1.3. La corte d’appello, inoltre, ha proseguito il ricorrente, ha omesso di rilevare che la sentenza di omologazione del concordato fallimentare non ha mai indicato il terreno in questione.

1.4. Il tribunale, peraltro, ha aggiunto il ricorrente, investito del reclamo avverso il decreto con il quale il giudice delegato non aveva disposto il trasferimento in favore dell’assuntore, ha ritenuto, con pronuncia avente forza di giudicato, che l’effetto traslativo conseguente alla sentenza ex art. 2932 c.c., si è prodotto in favore del T. prima della dichiarazione di fallimento per cui la proprietà del relativo bene non è mai entrata a far parte del compendio fallimentare e non può essere, quindi, trasferita all’assuntore.

1.5. La sentenza impugnata, infine, ha concluso il ricorrente, non ha tenuto in debita considerazione il carattere definitivo e la forza di giudicato dell’ordinanza con la quale, in data 21/11/2001, il giudice dell’esecuzione ha dichiarato l’estinzione delle procedure esecutive con la conseguenza che, scaduto il termine senza che nè i debitori, nè il curatore nè l’assuntore (questi ultimi mai intervenuti nella procedura esecutiva in questione) abbiano proposto alcun tipo di reclamo, la trascrizione in favore del T. del passaggio di proprietà del terreno è efficace ed opponibile nei confronti di tutti, compreso l’assuntore.

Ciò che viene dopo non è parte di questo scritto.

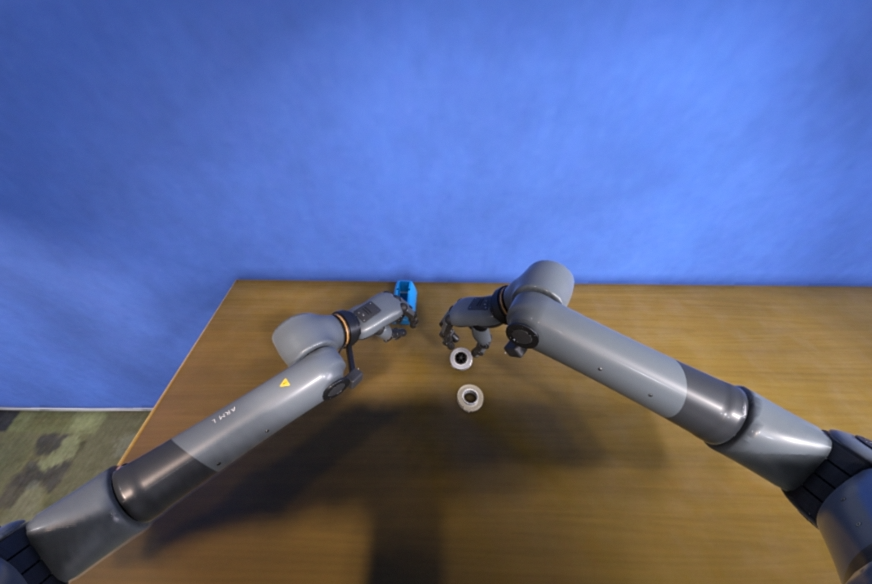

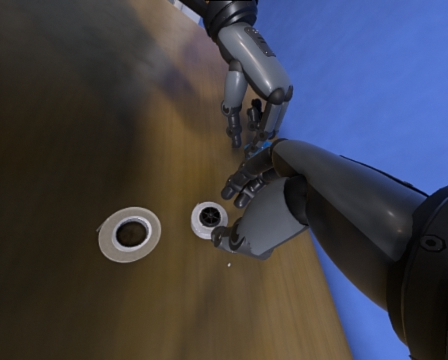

2.1. Con il secondo motivo, il ricorrente, lamentando il mancato esame di fatti e documenti decisivi, ai sensi dell’art. 360 c.p.c., nn. 5 e 3, ha censurato la sentenza impugnata nella parte in cui la corte d’appello, in base ad un’erronea ricostruzione dei fatti, ha omesso di considerare che il comportamento del T. non è stato certamente negligente ma solo volto a far valere i propri diritti, essendo, piuttosto, emerso che il C., attraverso la società La Residenza, aveva tenuto, in concorso con il F., un comportamento improntato a mala fede, per entrare indebitamente in possesso del terreno trasferito e legittimamente acquistato dal T. in forza di una sentenza del tribunale.

2.2. La pronuncia con la quale la corte d’appello ha condannato il T. al pagamento dei danni, delle spese processuali dei due gradi di giudizio e alla restituzione del fondo in favore dell’assuntore, presenta, quindi, gravi vizi ex art. 113 c.p.c., per omessa valutazione delle prove in violazione degli artt. 115 e 116 c.p.c..

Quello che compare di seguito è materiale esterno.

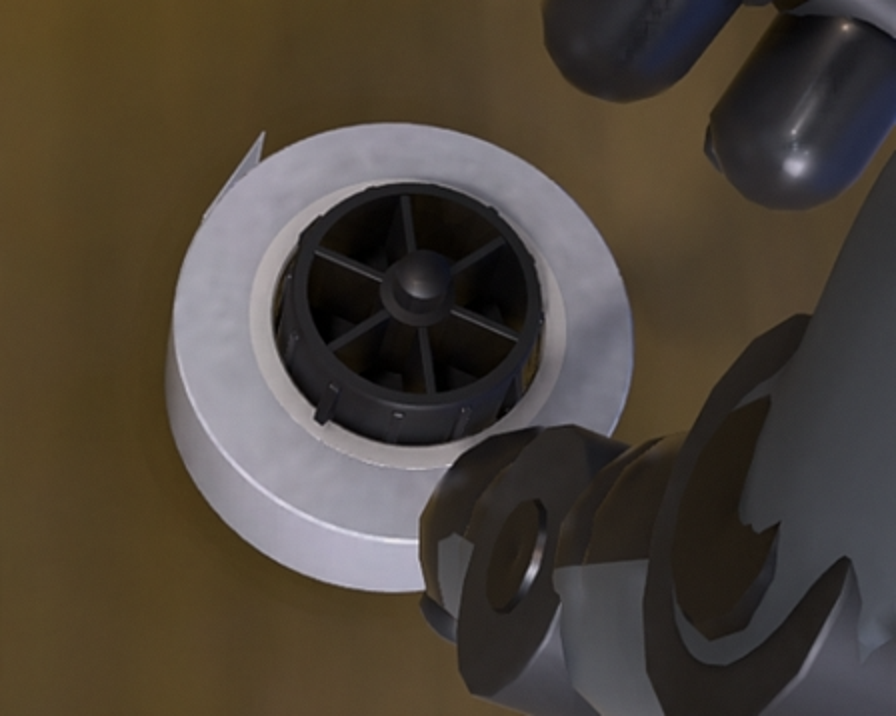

2.3. Il mancato accoglimento delle richieste avanzate dal T., pertanto, ha concluso il ricorrente, sono il frutto di una frettolosa e/o comunque erronea ricostruzione dei fatti da parte dei giudici di merito, che dev’essere rivesta alla luce dei fatti e dei documenti presenti nel fascicolo.

3.1. Il primo motivo è, in parte, inammissibile e, per il resto, infondato.

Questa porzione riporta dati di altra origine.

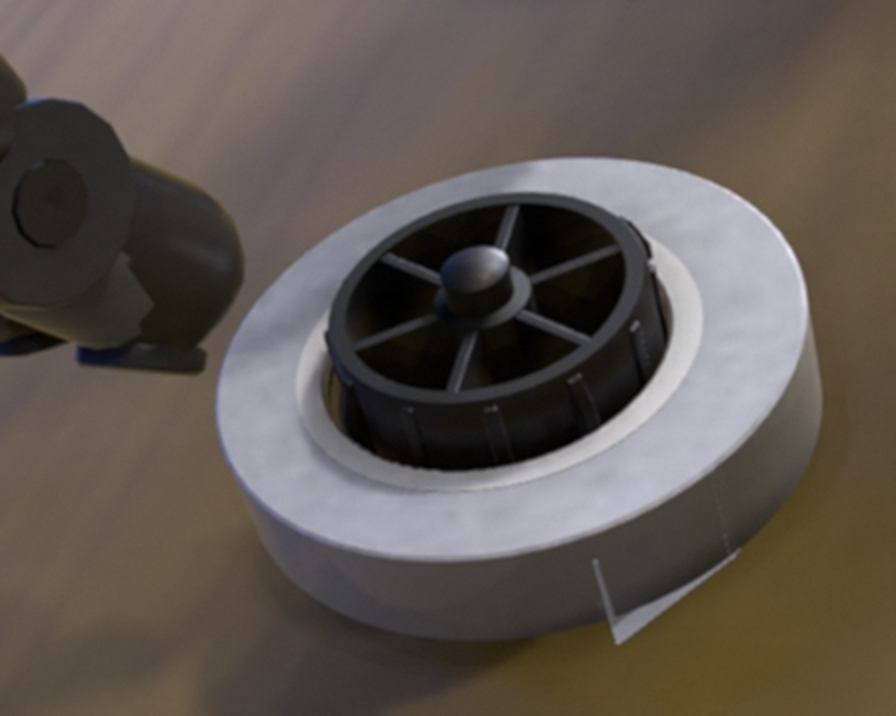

3.2. Intanto, la censura di cui al punto 1.1. è inammissibile. L’esercizio del potere di diretto esame degli atti del giudizio di merito, riconosciuto al giudice di legittimità ove sia denunciato – come nella specie – un error in procedendo, presuppone comunque l’ammissibilità del motivo di censura, onde il ricorrente non è dispensato dall’onere di specificare (a pena, appunto, di inammissibilità) il contenuto della critica mossa alla sentenza impugnata, indicando anche specificamente i fatti processuali alla base dell’errore denunciato, e tale specificazione deve essere contenuta nello stesso ricorso per cassazione, per il principio di autosufficienza di esso. Pertanto, ove il ricorrente censuri la statuizione di inammissibilità, per difetto di specificità, di un motivo di appello, ha l’onere di specificare, nel ricorso, le ragioni per cui ritiene erronea tale statuizione del giudice di appello e sufficientemente specifico, invece, il motivo di gravame sottoposto a quel giudice, e non può limitarsi a rinviare all’atto di appello, ma deve riportarne il contenuto nella misura necessaria ad evidenziarne la pretesa specificità (Cass. n. 22880 del 2017). Nel caso in esame, invece, il ricorrente, pur avendo lamentato l’erronea declaratoria d’inammissibilità, da parte della corte territoriale, del secondo motivo d’appello per difetto di specificità, non ne ha riprodotto, in ricorso, il contenuto, quanto meno nella misura idonea ad evidenziarne la dedotta specificità, in tal modo impedendo alla Corte di valutare la fondatezza del motivo senza dover procedere all’esame dei fascicoli di ufficio o di parte.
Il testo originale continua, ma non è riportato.